Co-operation — whether at the atomic, molecular or cellular level — is a key concept in science. Within the confines of a cell, different reactions must be tightly regulated. At the very least, this avoids total chaos, but for the most part, such complexity has gone hand-in-hand with evolution. To reap the true benefits, processes have to be co-ordinated and integrated. A fine example of this is provided by Peter J. Cullen and Peter J. Lockyer who, on page 339, discuss how signalling by calcium and Ras should no longer be viewed as separate entities, as Ras activation can be regulated by calcium signalling. Ras is activated at the plasma membrane, whereas calcium is sequestered in many discrete intracellular regions — so, naturally, this interplay is governed by the spatial and temporal distribution of both molecules.
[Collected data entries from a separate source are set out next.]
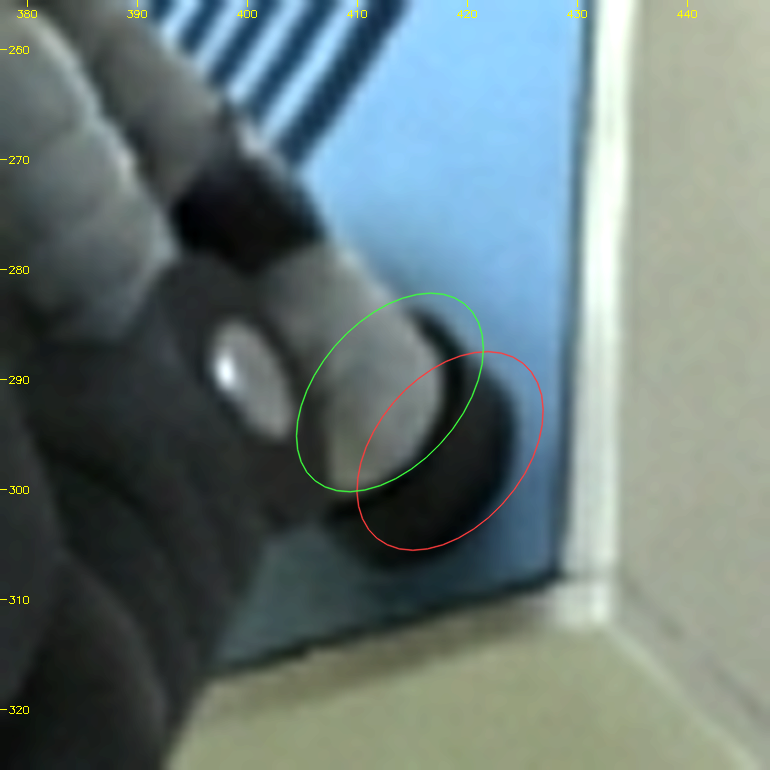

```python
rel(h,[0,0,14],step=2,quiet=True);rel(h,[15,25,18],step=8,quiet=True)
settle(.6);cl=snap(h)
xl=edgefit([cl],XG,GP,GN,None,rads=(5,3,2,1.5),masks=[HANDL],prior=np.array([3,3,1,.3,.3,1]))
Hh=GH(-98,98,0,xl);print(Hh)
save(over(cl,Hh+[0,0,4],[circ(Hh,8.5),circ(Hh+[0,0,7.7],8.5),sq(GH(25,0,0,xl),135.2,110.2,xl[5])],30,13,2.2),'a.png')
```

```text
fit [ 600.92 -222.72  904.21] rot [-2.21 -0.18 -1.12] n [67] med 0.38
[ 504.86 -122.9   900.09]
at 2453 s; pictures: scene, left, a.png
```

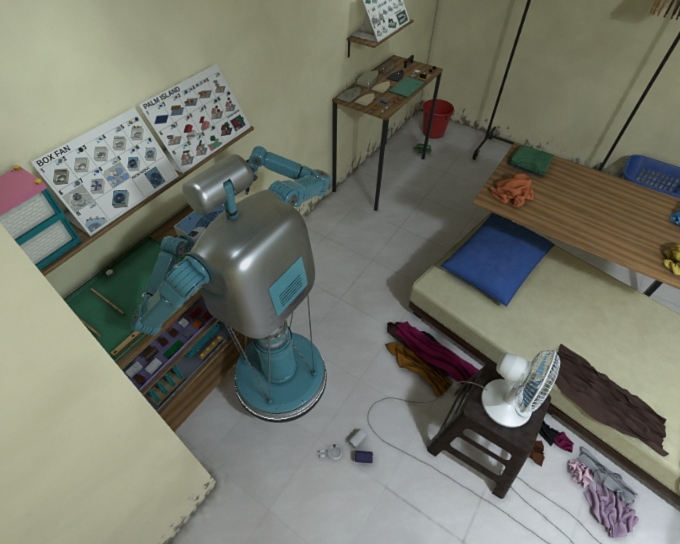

Another molecule that has a distinct subcellular distribution is the adenomatous polyposis coli (APC) protein, and Mariann Bienz (p328) reviews the evidence that each of four separate pools has a specific function. APC is not confined to any one of these pools, and can shuttle between these destinations, although how this is regulated is not yet clear. Perhaps targeting proteins that are not yet characterized influence its diffusion?

Staying with the theme of targeting, on page 382 Stephen J. Gould and Cynthia S. Collins propose a new mechanistic hypothesis to explain how folded proteins that are destined for membrane-bound peroxisomes can be imported from the cytoplasm, despite the lack of intraperoxisomal chaperones to either unfold them or pull them in. Each member of a family of around 20 proteins — called the peroxins — makes a particular contribution to this process. Small wonder, then, that we sometimes need to pull together.